Honesty blanketed him, beckoning him forward even as his rational side said he should quit while he was ahead. “I guess I’ve always kind of done that. I mean, even when I was little.” He put his head back and stared at the ceiling. “I’d make up all these stories to put myself to sleep. I remember this one about this pony that could fly. Its name was Marco, and it would go on all of these cool adventures.” Then Jake realized how silly he was being telling her this, and he looked over with an embarrassed half-smile. “Too much information, huh?”
“No,” and she really did sound fascinated. “How old were you then?”
“I don’t know. Six, seven. I drew some pictures of him once, but my dad said drawing was for girls.”
“For girls?” Liz backed up in horror. “He told you that?”
Jake shrugged. “Dad was never much into stuff like that. He wanted me to grow up to be tough. A manly-man. Not drawing and writing.”
“But that’s what you’re good at.”
He laughed softly. “I wouldn’t go that far.”

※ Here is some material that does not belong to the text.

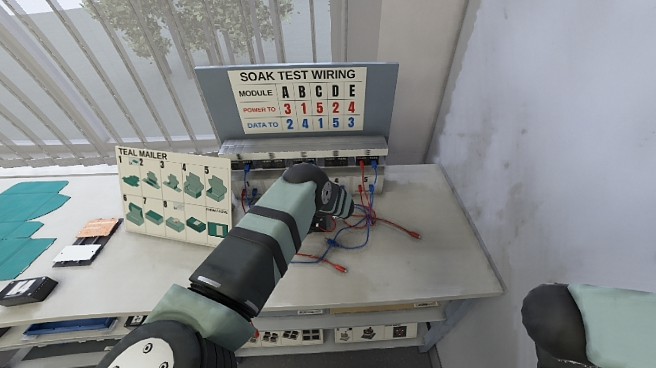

“Well, I would.” Then she did something she’d never done before. She slid over to his side of the couch. “I for one think you are incredibly talented, and I’m glad we’ve gotten to be friends.”
Friends?
Is that what they were? Surprise jumped on Jake about the time she laid her head on his chest. For a long second he had no clue what to do, but then as if nature had taken over, he let his hand fall to her shoulder and then slide down her arm as she snuggled into him. Wow. Did that feel incredible! How had he lived nearly 30 years without this feeling?
“I’m starting to see why you fell asleep over here,” she said, and there was a yawn tucked somewhere in the midst of that statement.
“Why’s that? Am I that boring?”
She yawned for real. “No. Not at all. Just really relaxing.”
He ran his hand over her arm again, agreeing totally. The breath was slow and tranquil. “You know, you don’t have to stay awake on my account. I can just sit here and watch the Broncos.”
“The Cowboys.” But she was already drifting out.
Jake smiled. “Like it matters.”
He felt her laugh and then slide off into oblivion. The world seemed to spiral around him. Here he was, with her, loving her, holding her, and it all felt so very easy and right. If life could stop right there, he would certainly have accepted it with complete peace.